The outcome of the British referendum on European Union (EU) membership has sent shockwaves across the globe that are still reverberating. Politically, the two major political forces in Westminster, the Conservative and Labour parties, are in disarray about how to shape UK’s ongoing relationship with the EU once we leave. Prime Minister Theresa May faces the daunting task of organising the British exit from the EU whilst keeping her party and country together. There are question marks over not only Britain’s new relationship with the EU, but also our partners within the British Union.
Hot on the heels of the Brexit vote came the election of Donald Trump as president of the United States of America. This has been widely interpreted as symptomatic of public discontent with mainstream politicians. Across the European continent, anti-establishment forces are growing, crying foul at the activities of mainstream political elites who they accuse of being slaves to Brussels, financial markets, and trade deals. These populist parties say establishment figures in politics have distanced themselves from the ordinary people they were elected to represent. Most of these anti-establishment parties – UKIP, the Front National in France, Podemos in Spain or the Socialist Party in the Netherlands – rally nationalist or anti-capitalist sentiments. They claim to protect ordinary people against the “caste” of career politicians whose policies they accuse of protecting the interests of bankers and big multinational corporations. What both the nationalist and anti-capitalist visions have in common, however, is their framing of the political debate in terms of “us” versus “them”. The political arena is no longer portrayed as a place of compromise or pluralism, but rather a zero-sum game: “their” gain is “our” loss.
Interestingly, the rise of many of these populist anti-establishment forces predates the financial crisis. Populist political entrepreneurs, who have skillfully galvanised anti-establishment sentiments by framing themselves as political outsiders, have been steadily gaining prominence on the European continent over several years. Take the example of the Freedom Party in Austria, whose candidate Norbert Hofer was very successful in the recent Austrian presidential election. It entered a government coalition with the conservative party after a sweeping victory in the 1999 parliamentary elections. The recent financial and refugee crises have quickened the electoral success of anti-establishment parties as blaming Brussels, bankers or immigrants for recent political and economic tribulations is a successful electoral formula. The most recent European Parliament (EP) election in 2014 saw the strongest gains for anti-establishment parties. One third of members of the EP belong to Eurosceptic party groups, with similar trends unfolding in national election contests.

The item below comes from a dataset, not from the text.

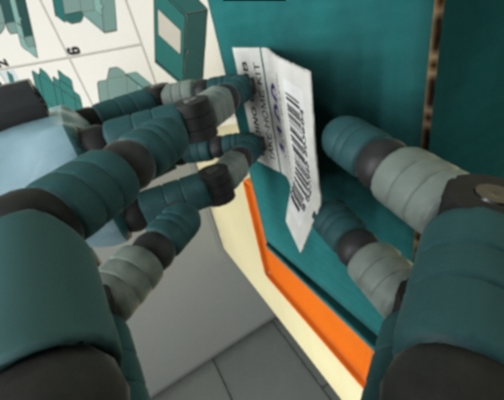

These developments mean there are fundamental challenges for moderate political forces. First, anti-establishment forces are slowly but steadily changing the nature and content of political debate overall. This is because of the difficulty in countering an alternative to the divisive rhetoric of populist challengers, leading to many mainstream parties adopting weaker forms of the same rhetoric. By doing this, the anti-establishment sentiment enters the mainstream and fuels the very divisions in society that they aim to oppose. Secondly, the success of anti-establishment forces threatens the governability of political systems. Their rejection of political compromise means that members of anti-establishment parties do not cooperate within the day-to-day parliamentary and committee structure. This obstruction to governance may even spark off further criticism of the mainstream parties; that they simply cannot get things done. In order to break out of the downward spiral of political divisiveness, moderate political forces should perhaps look beyond their traditional differences over left-right issues and combine forces. Perhaps it is time for mainstream left-wing and right-wing parties to unify within and across European countries in order to champion policies that promote inclusivity over exclusivity in their visions of society. Or in the words of this year’s Nobel Prize Winner for Literature, Bob Dylan, ‘there’s no black and white, no left and right to me anymore; there’s only up and down and down is very close to the ground. And I’m trying to go up.’